Of course, say the ‘experts’, it’s because Frankel has improved out of all recognition. Really? But isn’t he still beating the same horses? The recent Lockinge 1-2-3 was Frankel, Excelebration, Dubawi Gold. No wonder he looks good!
Style (8): I’ll give him close on top marks for that. The words ‘straight’ and ‘gun barrel’ spring to mind. But that has to be qualified by the performance and the race. That famous Frankel ‘style’ would be crap if he were to try it in the King George; maybe it won’t even do if he runs in the Eclipse.
Versatility (0): And that, I’m afraid, is where the big duck-egg rolls in front of Frankel’s name: Frankel is a miler and is being campaigned as a miler.
Will he dare drop back a furlong and meet Black Caviar; will he dare step up two and meet the likes of I’ll Have Another (Kentucky Derby and Preakness)? That’s the world stage, and he has yet to play a single role on it. He’s a stay-at-home champion thus far.
How would he have fared against other great milers, like Goldikova, with all her Group 1s? All we know is that Canford Cliffs had beaten a veteran Goldikova a length in the Queen Anne before his defeat by Frankel when the curtain came down on his career at Goodwood.
A lot hinges on Canford’s demise that day. Yet he was officially retired ‘due to a leg injury sustained in the race,’ near-fore pastern damage ‘not conducive to racing at speed,’ according to the vet.
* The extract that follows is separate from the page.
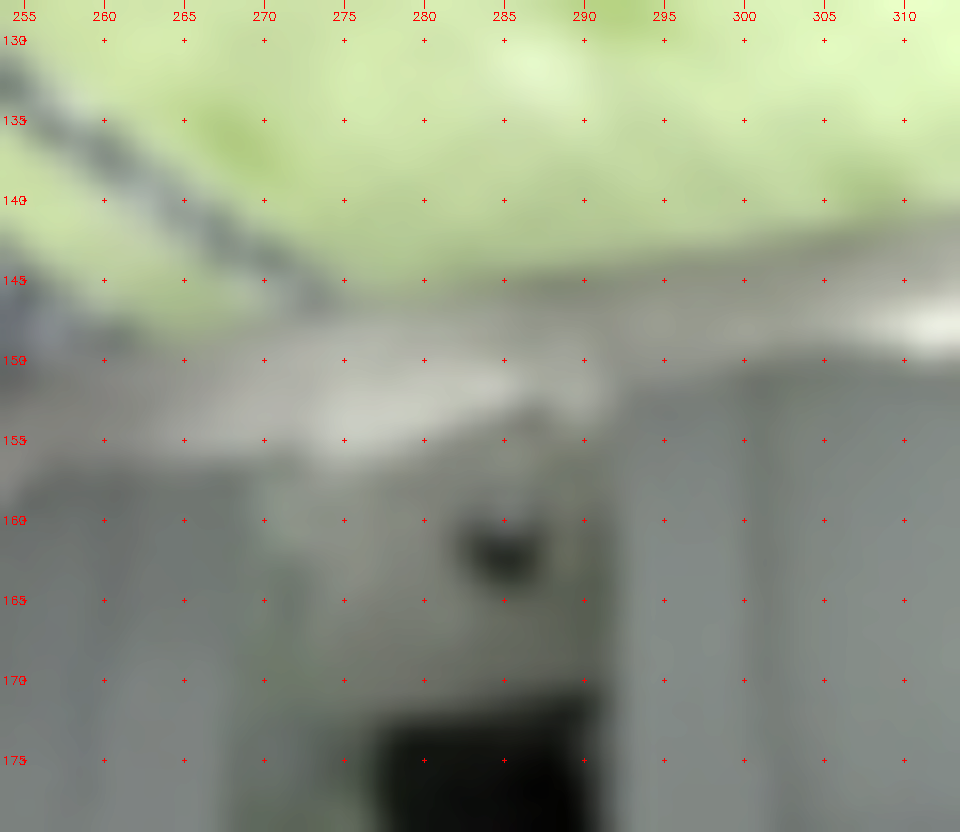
Verdict: As it stands, Frankel is a great miler, possibly one of the greatest for a singular reason: he’s raced only over 7f and 1m, largely against the same opposition, with the previous years pick now left the scene.
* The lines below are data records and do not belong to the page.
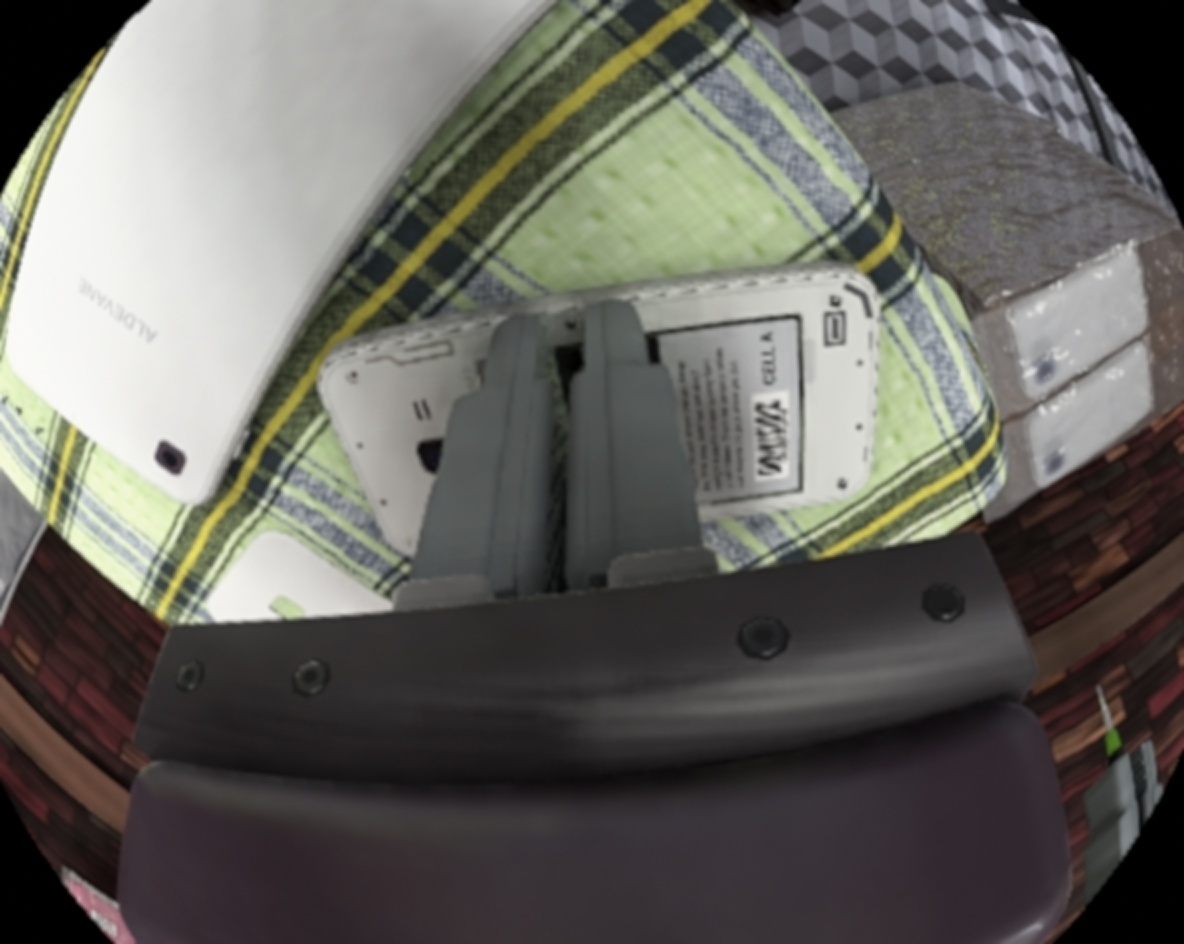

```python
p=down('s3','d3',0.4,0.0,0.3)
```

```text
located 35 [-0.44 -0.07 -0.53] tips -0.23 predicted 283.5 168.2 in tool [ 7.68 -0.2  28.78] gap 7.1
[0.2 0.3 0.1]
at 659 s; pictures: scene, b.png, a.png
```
Remaining in his ‘category’ doesn’t stop him being dubbed ‘one of the great racehorses of all time’ but this is badly flawed by the form and contained by the lack of versatility.
Frankel may be a Usain Bolt but, should he meet a Zatopek or Gebraselassie, he would be reduced to a crawl after only part of the race and then to a standstill. It is in the nature of hyperbole that it all depends on where and when ’greatness’ happened, what you think you saw and what you want to believe.
DAQMAN’S BETS:
BET 3.8pts win STEELY (3.00 Lingfield)
BET 5.2pts win WHITBY JET (5.30 Lingfield)
BET 3.7pts win BELLAPAIS ABBEY (6.00 Sedgefield)
BET 3.1pts win (nap) HEALTH IS WEALTH (6.50 Worcester)
BET 5.1pts win KENT STREET (8.00 Sedgefield)
* Daqman’s selections are backed to win 20 points (unless otherwise stated) so, if you divide 20 by his stake, you know the Betdaq offer taken at the time of writing.